Larcenet, ce sont aussi des albums plus franchement comiques, l'homme a fait ses débuts à Fluide Glacial quand même. Il y aura créé Bill Baroud, Pédro le Coati, exploré la vie secrète des super héros injustement méconnus, et livré récemment un guide de la survie en entreprise qui se révèle bien utile. Sortit également il y a peu (2003), « La Légende de Robin des Bois », bande étonnante qui nous montre un Robin vieillit, atteint par Alzheimer lui aussi, braillant des chansons populaires dans la forêt de Rambouillet et traquant le touriste comme les brebis du Génie des Alpages.
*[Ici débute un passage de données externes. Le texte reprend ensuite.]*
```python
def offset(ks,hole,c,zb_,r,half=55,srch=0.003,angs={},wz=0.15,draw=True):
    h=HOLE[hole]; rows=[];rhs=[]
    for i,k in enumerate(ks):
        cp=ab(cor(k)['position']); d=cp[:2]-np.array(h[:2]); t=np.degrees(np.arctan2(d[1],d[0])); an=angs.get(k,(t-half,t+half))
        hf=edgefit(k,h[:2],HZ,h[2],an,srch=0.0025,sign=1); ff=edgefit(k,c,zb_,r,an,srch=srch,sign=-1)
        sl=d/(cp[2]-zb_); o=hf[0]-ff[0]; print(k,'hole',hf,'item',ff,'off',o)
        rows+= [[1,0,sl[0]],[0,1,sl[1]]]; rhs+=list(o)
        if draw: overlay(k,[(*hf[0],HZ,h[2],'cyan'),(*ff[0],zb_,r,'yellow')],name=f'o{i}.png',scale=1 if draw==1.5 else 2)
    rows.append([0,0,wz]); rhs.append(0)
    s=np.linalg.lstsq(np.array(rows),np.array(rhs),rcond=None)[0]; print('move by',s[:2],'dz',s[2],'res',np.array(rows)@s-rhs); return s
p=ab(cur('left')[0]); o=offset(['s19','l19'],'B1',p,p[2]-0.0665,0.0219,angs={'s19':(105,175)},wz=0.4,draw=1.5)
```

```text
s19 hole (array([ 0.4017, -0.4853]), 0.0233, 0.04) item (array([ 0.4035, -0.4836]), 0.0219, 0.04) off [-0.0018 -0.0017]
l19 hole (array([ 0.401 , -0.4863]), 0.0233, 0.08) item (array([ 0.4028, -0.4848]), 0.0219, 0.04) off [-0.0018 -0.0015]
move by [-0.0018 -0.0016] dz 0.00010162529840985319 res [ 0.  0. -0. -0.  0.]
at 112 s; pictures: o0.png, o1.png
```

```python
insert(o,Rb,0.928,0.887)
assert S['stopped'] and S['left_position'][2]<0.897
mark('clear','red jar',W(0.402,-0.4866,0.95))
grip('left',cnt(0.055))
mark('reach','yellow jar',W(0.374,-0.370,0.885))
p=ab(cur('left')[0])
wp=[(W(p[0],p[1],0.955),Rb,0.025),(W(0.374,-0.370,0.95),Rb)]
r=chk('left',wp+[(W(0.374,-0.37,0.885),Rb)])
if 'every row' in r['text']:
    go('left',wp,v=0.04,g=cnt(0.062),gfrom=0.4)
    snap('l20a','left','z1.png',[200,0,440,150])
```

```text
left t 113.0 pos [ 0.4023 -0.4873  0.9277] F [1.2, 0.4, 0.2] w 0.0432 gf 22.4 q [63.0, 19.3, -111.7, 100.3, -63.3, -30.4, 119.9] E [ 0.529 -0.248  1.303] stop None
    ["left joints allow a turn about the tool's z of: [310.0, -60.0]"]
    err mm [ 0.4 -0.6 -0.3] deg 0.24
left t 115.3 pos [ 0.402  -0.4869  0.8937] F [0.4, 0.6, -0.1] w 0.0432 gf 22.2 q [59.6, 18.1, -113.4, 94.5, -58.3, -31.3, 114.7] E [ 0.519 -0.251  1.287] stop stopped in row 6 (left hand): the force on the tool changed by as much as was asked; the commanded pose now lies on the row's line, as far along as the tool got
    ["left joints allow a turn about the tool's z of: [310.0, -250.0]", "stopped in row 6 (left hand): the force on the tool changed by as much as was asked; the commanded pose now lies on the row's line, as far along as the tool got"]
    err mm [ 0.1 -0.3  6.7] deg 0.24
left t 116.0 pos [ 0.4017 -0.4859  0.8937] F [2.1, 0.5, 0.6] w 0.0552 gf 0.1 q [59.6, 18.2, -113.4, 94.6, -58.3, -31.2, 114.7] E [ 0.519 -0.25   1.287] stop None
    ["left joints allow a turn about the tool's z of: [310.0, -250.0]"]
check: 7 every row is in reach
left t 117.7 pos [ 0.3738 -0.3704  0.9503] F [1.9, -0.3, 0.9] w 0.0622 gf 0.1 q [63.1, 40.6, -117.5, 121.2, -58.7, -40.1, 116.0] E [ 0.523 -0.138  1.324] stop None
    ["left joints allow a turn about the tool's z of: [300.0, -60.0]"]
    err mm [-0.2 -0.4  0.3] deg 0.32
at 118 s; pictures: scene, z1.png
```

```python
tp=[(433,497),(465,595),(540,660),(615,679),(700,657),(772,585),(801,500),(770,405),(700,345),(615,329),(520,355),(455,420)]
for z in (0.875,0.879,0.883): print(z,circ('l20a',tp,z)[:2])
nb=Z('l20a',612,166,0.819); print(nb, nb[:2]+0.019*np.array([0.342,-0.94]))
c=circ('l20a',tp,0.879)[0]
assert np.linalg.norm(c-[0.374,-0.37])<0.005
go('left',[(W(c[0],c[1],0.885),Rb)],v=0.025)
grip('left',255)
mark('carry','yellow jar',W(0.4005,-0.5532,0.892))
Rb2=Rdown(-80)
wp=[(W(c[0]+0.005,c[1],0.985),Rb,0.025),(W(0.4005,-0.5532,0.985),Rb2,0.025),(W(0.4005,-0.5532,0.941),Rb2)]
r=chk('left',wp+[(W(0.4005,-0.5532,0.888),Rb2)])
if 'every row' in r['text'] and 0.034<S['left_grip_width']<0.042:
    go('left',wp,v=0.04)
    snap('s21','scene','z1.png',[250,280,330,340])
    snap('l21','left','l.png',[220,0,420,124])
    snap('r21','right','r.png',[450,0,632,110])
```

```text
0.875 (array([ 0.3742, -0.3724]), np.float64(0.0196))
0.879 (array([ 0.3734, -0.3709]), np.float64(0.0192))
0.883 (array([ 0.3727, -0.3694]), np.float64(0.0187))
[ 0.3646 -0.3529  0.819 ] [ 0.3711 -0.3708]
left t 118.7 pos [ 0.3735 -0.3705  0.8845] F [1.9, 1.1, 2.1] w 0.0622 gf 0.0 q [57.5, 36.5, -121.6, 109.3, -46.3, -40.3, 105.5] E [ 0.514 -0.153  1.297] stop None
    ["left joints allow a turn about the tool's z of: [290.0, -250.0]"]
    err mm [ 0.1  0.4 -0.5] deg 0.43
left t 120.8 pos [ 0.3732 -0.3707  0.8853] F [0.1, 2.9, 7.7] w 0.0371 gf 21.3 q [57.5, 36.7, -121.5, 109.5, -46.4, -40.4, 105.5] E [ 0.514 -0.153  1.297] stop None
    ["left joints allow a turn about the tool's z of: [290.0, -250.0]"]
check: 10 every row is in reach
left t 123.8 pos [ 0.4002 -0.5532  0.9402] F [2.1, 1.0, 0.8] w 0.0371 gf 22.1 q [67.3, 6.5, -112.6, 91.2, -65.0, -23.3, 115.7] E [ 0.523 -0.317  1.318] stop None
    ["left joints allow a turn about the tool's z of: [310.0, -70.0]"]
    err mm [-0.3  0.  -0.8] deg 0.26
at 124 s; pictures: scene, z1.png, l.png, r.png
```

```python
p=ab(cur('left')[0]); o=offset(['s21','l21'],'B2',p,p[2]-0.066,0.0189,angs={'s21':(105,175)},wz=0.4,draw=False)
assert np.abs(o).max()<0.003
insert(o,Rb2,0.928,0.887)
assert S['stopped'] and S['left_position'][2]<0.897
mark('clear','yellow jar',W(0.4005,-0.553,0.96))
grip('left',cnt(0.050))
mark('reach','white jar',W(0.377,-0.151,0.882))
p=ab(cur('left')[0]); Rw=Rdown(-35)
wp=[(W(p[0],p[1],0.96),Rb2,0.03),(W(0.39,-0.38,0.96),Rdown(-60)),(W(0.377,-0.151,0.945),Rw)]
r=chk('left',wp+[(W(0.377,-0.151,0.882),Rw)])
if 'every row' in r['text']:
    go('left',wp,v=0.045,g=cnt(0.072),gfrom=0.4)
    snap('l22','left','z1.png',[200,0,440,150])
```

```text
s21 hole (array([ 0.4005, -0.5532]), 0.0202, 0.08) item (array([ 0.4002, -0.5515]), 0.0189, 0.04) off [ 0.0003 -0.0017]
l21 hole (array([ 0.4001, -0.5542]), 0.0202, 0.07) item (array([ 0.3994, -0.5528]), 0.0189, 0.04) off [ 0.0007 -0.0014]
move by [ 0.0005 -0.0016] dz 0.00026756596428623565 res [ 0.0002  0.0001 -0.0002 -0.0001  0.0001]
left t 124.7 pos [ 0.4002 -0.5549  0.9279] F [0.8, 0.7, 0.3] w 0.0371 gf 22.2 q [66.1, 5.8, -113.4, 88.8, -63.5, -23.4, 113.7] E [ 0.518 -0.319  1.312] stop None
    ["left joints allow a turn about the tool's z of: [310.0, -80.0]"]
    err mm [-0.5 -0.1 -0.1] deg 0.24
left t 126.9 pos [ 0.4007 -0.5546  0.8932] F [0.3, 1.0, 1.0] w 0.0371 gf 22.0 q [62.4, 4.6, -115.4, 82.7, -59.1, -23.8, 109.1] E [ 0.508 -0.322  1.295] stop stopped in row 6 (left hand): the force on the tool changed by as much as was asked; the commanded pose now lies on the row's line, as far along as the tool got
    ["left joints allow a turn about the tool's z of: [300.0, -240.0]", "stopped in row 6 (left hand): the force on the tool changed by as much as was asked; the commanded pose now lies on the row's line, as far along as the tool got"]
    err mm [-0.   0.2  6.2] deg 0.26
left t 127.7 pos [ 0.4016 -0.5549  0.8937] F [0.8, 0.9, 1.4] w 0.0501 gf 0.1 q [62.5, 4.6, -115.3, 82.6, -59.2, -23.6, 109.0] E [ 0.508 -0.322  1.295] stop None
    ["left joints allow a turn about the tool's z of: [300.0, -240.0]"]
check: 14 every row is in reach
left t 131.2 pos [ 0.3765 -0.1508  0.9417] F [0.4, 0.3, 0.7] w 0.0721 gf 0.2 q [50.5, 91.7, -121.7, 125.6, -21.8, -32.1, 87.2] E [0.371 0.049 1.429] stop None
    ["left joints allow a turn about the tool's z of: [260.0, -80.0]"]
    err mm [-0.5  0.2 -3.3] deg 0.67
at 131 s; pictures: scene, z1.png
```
Plein d'autres encore, Larcenet travaille beaucoup pour notre plus grand plaisir.

 

Apprenez en plus sur le site « pas officiel » mais très complet. Quatre albums sont prévus pour 2006. Maximum bamboule !

Commentaires

cher vincent, j'aime beaucoup larcenet, ainsi que franquin, et je trouve que ce que vous dites est très juste, c'est un auteur qui vit avec son temps et sais le depeindre avec une certaine finesse (bien cachée parfois!)
et puis quand on le voit, on dirait un de ces dessins.

Écrit par : milou | 03/01/2006

Pour ce qui est de son aspect "réel", maintenant que je l'ai vu en photo sur son blog, je partage tout à fait votre avis ! En fait je m'y attendais un peu, mais il est toujours difficile de faire la part des éléments autobiographiques et de la pure fiction dans des oeuvres comme la sienne.
Sinon, j'ai eu pour Noel (chouette !) l'album sur les super héros méconnus. Très drôle, plutôt face cachée côté finesse, mais quand même très drôle.